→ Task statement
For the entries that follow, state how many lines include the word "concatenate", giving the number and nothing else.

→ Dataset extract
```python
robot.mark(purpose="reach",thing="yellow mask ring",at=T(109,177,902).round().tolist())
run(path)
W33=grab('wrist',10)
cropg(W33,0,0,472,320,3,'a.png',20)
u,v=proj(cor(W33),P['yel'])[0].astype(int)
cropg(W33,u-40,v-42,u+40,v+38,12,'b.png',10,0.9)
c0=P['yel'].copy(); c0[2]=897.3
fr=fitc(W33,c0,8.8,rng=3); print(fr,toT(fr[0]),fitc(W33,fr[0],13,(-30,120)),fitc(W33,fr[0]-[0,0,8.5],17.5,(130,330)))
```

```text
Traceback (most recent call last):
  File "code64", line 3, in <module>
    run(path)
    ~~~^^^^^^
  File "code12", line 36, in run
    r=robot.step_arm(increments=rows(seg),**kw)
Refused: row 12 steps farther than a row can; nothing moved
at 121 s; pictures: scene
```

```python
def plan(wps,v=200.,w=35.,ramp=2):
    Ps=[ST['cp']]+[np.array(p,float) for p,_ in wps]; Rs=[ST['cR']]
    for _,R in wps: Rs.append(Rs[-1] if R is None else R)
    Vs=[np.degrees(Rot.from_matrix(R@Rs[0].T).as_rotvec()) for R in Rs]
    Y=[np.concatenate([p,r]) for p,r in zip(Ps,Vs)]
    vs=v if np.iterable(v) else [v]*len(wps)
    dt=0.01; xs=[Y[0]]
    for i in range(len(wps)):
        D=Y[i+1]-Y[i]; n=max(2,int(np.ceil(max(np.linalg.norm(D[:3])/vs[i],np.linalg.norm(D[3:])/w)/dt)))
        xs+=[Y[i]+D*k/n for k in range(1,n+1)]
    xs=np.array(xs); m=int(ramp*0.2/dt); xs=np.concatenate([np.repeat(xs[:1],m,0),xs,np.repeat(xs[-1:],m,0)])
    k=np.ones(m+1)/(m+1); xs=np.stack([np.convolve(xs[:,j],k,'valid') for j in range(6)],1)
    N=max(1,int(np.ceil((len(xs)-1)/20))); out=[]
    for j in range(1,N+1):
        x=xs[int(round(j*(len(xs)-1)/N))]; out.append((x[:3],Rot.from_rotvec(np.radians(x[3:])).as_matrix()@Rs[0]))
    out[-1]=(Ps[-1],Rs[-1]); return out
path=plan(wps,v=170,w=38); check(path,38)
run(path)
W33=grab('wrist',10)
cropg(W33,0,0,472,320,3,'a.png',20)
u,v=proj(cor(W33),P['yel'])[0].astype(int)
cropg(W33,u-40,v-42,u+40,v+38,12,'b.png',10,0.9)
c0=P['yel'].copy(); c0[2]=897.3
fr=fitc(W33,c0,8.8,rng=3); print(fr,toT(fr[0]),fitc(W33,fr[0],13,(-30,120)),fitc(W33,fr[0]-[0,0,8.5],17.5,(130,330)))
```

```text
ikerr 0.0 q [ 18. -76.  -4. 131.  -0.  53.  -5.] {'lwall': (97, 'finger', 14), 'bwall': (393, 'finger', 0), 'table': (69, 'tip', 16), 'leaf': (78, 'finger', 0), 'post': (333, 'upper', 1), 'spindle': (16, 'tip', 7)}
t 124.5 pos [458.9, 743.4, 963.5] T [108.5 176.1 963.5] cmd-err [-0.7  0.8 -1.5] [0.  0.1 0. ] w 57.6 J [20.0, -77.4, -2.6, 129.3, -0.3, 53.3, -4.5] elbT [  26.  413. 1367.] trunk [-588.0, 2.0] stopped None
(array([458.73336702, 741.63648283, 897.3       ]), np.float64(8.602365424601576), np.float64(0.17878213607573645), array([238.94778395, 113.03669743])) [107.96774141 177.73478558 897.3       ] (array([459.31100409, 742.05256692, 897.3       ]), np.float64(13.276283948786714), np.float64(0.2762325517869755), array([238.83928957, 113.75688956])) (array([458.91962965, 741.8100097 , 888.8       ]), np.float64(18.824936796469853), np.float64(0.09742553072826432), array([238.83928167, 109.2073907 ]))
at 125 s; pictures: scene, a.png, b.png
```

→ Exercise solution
2